Hi Ben,

   I would start asking the carriers what their throughput is. In all
cases I have faced the bottleneck is at the carrier side, even using
only one bearerbox and one smsbox.

   If you hit their max throughput the operators may ask you to
establish additional SMPP connections to their SMSC to "load balance"
the traffic.

   Regards,

Rodrigo Cremaschi.

On 10/18/06, Ben Suffolk <[EMAIL PROTECTED]> wrote:
Hello,

I am currently planning a new service, and the relevant hardware for
it. I am after some figures on SMS throughput, both inbound and
outbound.

My connections will be with SMSCs not modems, and will most likely be
smpp3.4, but could in some cases be other SMSC protocols.
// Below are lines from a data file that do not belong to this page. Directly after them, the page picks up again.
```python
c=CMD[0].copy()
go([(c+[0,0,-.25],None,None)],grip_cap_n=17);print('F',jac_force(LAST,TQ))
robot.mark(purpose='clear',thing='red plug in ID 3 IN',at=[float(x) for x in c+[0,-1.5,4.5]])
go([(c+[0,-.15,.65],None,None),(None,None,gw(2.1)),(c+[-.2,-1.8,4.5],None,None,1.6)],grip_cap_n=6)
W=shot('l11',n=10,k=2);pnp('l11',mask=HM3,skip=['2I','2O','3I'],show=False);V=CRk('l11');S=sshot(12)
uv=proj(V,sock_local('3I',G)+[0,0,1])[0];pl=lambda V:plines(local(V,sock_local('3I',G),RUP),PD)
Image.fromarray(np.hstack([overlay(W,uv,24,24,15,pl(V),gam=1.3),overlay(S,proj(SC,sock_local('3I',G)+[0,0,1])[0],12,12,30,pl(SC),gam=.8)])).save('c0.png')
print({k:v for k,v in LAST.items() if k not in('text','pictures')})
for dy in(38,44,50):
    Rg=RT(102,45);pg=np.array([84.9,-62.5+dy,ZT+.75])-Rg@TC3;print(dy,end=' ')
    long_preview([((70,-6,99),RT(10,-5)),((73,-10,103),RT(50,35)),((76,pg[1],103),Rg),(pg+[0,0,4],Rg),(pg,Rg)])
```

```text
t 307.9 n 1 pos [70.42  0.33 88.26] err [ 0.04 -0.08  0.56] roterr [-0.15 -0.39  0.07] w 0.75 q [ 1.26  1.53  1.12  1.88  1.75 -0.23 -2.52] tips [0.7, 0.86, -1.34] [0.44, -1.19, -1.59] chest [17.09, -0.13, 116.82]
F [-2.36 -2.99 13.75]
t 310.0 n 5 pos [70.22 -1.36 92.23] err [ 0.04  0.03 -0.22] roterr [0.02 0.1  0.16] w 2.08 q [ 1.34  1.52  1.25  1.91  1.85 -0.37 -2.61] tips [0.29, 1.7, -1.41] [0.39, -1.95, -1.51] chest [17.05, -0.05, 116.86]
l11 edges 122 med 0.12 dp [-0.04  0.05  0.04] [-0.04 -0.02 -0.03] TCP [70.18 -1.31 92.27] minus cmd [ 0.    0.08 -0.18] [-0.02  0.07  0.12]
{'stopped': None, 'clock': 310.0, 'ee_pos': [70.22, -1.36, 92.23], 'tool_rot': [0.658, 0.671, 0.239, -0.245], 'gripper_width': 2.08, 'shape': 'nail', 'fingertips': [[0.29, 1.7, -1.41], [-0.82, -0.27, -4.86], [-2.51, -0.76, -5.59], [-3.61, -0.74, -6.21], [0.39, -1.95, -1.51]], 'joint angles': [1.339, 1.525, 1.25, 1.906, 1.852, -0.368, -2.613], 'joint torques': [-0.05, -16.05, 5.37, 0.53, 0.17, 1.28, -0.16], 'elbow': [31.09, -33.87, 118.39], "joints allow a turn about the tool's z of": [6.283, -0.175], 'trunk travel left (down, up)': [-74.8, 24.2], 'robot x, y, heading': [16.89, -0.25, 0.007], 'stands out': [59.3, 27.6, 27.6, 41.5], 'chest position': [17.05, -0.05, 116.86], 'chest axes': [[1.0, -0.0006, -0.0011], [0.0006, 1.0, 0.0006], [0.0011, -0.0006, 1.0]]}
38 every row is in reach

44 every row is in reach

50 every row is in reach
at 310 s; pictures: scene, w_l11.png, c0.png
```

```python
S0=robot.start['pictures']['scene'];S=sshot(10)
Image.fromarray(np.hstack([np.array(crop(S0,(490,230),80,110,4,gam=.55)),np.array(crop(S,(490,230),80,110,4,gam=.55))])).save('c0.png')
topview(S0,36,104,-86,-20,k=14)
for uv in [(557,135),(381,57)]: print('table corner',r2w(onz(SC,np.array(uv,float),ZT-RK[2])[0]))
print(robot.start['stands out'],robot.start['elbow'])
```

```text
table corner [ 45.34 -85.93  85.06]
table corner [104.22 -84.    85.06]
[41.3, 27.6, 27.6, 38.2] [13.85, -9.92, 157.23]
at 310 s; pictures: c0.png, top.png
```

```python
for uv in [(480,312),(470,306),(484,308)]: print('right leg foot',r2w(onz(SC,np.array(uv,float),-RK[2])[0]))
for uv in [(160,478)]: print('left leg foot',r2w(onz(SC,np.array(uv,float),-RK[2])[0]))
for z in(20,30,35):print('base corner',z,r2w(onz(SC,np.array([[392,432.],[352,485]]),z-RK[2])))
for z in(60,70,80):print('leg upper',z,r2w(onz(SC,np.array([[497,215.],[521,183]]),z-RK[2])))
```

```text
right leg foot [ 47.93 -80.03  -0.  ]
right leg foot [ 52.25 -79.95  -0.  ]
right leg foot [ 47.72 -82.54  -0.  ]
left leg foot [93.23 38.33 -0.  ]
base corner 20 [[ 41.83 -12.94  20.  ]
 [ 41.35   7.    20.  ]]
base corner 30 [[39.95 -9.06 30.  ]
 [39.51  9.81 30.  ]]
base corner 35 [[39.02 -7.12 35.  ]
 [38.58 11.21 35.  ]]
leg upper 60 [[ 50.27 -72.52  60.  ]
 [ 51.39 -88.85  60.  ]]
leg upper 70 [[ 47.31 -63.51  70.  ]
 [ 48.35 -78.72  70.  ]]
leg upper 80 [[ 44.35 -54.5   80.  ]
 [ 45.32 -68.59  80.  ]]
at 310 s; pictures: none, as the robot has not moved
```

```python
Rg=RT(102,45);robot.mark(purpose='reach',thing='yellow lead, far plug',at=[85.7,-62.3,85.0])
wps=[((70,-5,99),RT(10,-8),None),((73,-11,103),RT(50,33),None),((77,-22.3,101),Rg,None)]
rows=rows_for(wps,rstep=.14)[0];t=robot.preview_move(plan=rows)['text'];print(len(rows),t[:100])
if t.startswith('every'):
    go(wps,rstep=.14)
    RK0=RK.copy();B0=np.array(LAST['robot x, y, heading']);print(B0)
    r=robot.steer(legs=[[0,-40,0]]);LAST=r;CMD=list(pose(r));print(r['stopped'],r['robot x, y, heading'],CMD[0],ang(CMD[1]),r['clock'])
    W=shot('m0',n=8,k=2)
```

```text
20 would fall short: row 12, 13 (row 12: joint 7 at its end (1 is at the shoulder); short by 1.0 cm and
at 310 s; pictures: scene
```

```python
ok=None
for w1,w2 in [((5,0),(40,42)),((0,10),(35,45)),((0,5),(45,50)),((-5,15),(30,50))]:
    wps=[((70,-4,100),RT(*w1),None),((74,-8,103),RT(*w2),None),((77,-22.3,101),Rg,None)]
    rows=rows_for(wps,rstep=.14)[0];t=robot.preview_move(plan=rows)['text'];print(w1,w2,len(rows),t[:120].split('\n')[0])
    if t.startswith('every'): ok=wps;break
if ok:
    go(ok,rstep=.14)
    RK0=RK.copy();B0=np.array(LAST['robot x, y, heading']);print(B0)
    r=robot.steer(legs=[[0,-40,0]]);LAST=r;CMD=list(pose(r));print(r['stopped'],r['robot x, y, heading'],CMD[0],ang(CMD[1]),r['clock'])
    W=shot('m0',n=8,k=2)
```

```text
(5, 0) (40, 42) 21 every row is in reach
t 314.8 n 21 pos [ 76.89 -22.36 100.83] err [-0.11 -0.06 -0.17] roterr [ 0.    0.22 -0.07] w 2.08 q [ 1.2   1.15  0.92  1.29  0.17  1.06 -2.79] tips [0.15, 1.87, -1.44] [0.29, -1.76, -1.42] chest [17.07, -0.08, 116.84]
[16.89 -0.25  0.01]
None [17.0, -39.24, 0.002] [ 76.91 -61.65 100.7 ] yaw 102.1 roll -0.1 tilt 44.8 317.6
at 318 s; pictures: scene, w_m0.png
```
No messages will be answered locally by kannel, all will be pushed
out via http to another server (on the same private LAN, so no
network latency issues). All outbound messages will be sent via the
http interface, no messages will be replied to via the original
outbound http service request.

I need to know if anybody has any figures for sustained throughput,
and peak throughput for SMS.

I'd also be interested if anybody knows the best configuration for
maximum throughput, is it better to a a high performance server with
several smsboxes and the bearebox, or to have a lower performance
server (i.e cheaper) and split the smsboxes from the bearbox, and is
it better to have multiple servers each with a single instance of an
smsbox (this would obviously be a resilience benefit, but is it a
performance one?)

At high throughput what resources are used by the bearerbox, and the
smsbox. i.e memory intensive?, processor intensive?